No MAN could be this creative and come up with these many "mommy" adventures! :) (grin) You made me laugh, again. Nothing new there.
Take care,
Heather..
That was great!
I like your new header too!
Love the new look! I've been reading for awhile and decided to finally let you know I was here. I agree with the other person who said that your boys all look so much alike it looks like you just slipped in different pictures of the same kid.
My son just managed to pee in my daughter's face while attempting to use the potty. This whole potty-training business is over-rated, in my opinion. I can live with changing diapers for a few more years, until said child is old enough to hold his own weiner and wipe his own butt.
Must.Remember.My.Happy.Place. Because dragging my 4 year old to a public restroom ranks up there with, oh, I don't know, being naked in public. Actually, I think I'd rather be naked. At least then I know for sure people are staring at me. This post was hysterical, I can't believe I didn't wake up the boys laughing.
glad to see i'm not missing any steps!
but you didn't mention having a baby in a stroller or sling to enjoy this whole process with you...or the annoyed 8 yo dd who thinks you are an idiot for getting peed on...or the 2 boys standing right otside the bathroom playing in the drinking fountain and getting soaking wet. oh, wait that was me 2 years ago! why am i trying to train that "baby" now? lol
Brutal and written like a true soldier on the front line! Kudos for the grace under pressure in soggy socks! The new photos are great and the header is cool. I like the minimalism of the lower case font. Sweet!

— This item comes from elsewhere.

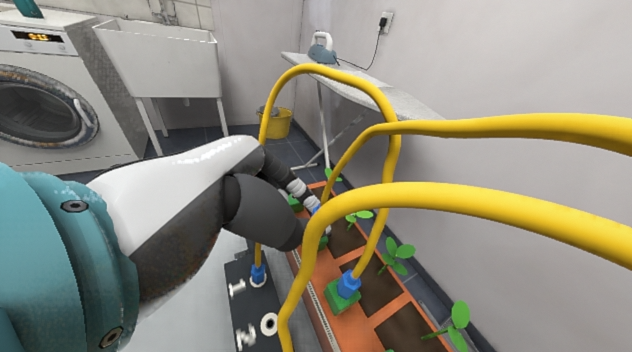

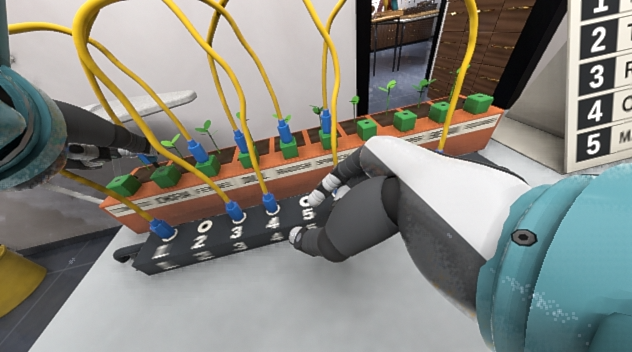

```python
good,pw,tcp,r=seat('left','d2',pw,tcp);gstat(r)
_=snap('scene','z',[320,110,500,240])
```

When my son was 3 he dubbed the automatic flusher the "Magic Potty" (loudly, in a movie theater bathroom). So now that's what we call it. For my daughter, it's the Magic Potty that flushes three times before she's done.
Great site. I just found you and will be adding you to my regular reading list.
I have been hanging around, laughing my ass off for quite some time now, but this is my first comment. Thankyouthankyouthankyou. SO true, and completely hilarious!
This is the funniest thing I have ever read.